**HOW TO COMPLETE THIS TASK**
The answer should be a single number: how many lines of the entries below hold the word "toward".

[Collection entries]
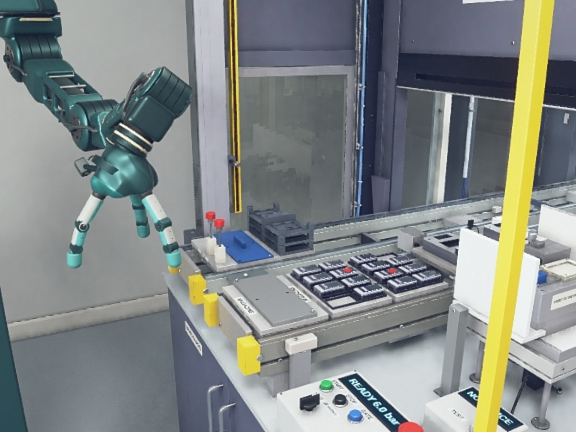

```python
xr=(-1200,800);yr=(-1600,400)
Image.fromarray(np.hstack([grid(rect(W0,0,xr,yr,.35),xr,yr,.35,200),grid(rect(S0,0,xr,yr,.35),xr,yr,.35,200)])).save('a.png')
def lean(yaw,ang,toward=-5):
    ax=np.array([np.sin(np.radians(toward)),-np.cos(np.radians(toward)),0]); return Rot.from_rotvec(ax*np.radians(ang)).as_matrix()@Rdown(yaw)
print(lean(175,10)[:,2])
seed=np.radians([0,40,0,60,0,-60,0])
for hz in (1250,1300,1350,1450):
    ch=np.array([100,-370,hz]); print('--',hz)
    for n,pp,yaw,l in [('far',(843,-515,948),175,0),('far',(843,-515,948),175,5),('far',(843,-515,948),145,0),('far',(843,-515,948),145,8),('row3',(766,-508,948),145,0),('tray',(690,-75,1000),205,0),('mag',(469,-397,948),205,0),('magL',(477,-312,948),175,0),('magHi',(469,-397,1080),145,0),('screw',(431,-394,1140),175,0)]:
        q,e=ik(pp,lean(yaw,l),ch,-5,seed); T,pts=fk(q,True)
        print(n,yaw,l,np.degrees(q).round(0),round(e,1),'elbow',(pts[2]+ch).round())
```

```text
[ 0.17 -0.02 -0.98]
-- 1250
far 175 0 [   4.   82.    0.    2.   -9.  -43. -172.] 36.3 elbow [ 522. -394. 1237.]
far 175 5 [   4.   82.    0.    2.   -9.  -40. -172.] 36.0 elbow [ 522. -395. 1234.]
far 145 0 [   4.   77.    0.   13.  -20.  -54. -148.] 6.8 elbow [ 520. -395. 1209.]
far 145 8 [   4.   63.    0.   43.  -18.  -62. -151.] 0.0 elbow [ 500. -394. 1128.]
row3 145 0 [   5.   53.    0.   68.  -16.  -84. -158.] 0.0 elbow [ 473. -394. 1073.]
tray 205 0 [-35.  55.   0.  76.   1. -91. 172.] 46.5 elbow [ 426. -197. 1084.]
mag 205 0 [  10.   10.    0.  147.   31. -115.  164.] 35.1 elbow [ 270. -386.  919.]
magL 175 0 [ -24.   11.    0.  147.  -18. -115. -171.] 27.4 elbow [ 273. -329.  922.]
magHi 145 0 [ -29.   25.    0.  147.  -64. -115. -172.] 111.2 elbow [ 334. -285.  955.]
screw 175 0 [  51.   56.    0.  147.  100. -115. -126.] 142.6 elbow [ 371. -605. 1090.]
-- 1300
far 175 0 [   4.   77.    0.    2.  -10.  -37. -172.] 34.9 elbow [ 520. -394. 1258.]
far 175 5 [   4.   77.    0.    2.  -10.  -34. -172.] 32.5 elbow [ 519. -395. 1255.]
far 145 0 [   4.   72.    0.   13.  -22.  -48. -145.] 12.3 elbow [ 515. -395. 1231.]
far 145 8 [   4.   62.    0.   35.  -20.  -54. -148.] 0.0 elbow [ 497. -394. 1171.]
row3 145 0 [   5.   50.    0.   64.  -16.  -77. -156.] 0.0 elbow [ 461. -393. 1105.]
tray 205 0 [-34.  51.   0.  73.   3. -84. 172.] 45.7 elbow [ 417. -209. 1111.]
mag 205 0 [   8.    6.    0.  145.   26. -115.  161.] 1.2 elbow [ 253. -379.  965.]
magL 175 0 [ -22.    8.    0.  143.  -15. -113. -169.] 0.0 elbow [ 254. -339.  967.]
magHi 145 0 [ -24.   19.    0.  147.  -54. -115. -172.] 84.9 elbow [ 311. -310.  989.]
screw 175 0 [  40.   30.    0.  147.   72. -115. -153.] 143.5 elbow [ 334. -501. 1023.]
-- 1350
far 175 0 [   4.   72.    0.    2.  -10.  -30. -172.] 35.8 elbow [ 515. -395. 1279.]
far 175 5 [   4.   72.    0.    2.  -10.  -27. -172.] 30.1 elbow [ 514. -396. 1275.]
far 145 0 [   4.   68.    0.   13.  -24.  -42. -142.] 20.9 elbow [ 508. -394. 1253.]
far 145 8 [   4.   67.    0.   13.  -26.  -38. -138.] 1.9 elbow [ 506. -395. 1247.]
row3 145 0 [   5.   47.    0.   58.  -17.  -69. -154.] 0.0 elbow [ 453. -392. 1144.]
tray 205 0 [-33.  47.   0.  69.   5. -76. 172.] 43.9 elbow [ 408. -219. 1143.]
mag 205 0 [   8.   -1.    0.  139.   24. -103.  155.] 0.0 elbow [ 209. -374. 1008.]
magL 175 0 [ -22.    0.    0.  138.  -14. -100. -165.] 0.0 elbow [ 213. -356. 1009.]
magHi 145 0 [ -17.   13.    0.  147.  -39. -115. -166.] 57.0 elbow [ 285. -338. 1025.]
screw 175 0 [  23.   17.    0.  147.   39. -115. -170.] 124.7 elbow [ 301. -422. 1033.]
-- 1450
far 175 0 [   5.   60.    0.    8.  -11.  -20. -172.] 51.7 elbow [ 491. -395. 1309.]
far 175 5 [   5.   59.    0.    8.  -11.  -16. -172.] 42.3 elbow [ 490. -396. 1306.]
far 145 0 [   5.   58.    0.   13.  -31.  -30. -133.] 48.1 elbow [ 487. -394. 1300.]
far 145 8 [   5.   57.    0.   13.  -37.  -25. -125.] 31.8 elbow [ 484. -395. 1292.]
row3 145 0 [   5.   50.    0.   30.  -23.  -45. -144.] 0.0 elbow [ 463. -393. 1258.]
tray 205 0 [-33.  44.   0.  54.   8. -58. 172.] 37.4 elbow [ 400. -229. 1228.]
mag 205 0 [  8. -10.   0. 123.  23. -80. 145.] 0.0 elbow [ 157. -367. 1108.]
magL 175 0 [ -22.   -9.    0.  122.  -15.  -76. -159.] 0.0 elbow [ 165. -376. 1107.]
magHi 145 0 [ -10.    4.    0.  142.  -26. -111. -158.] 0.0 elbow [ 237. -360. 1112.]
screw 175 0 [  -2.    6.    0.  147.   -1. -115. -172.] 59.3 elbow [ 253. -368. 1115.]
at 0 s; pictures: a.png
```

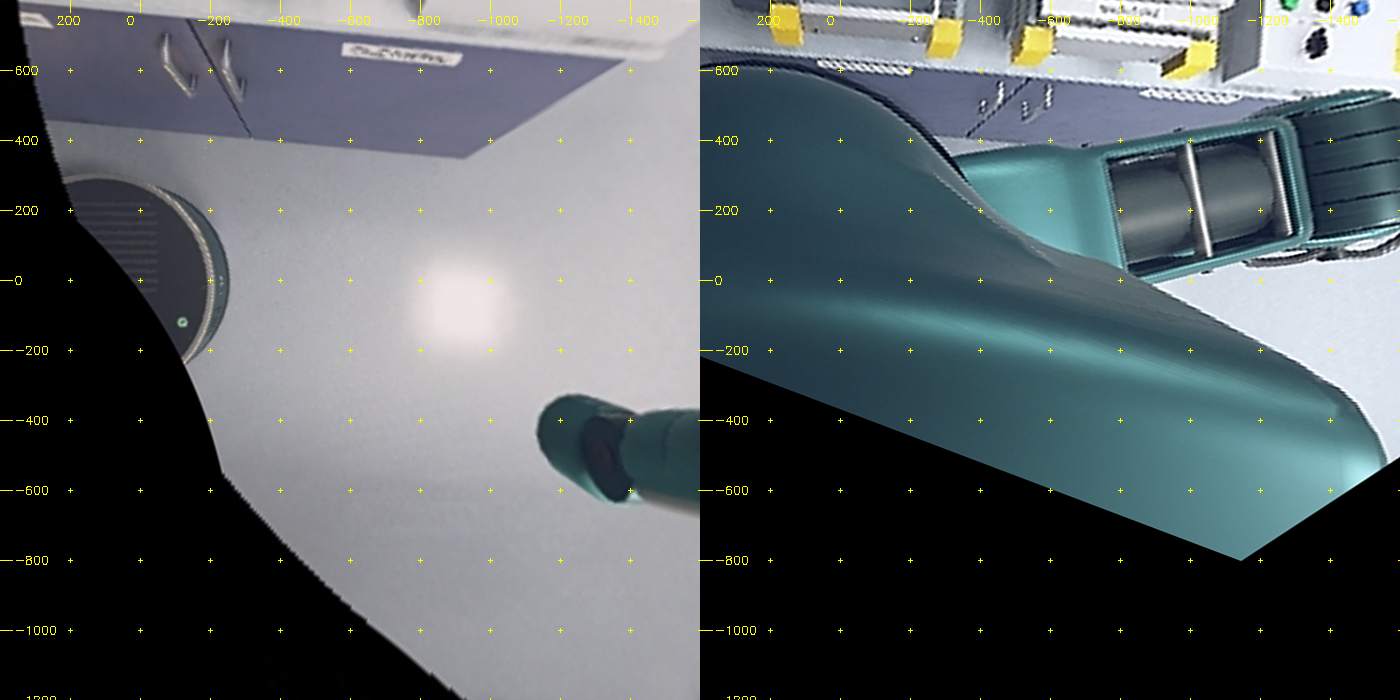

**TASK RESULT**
2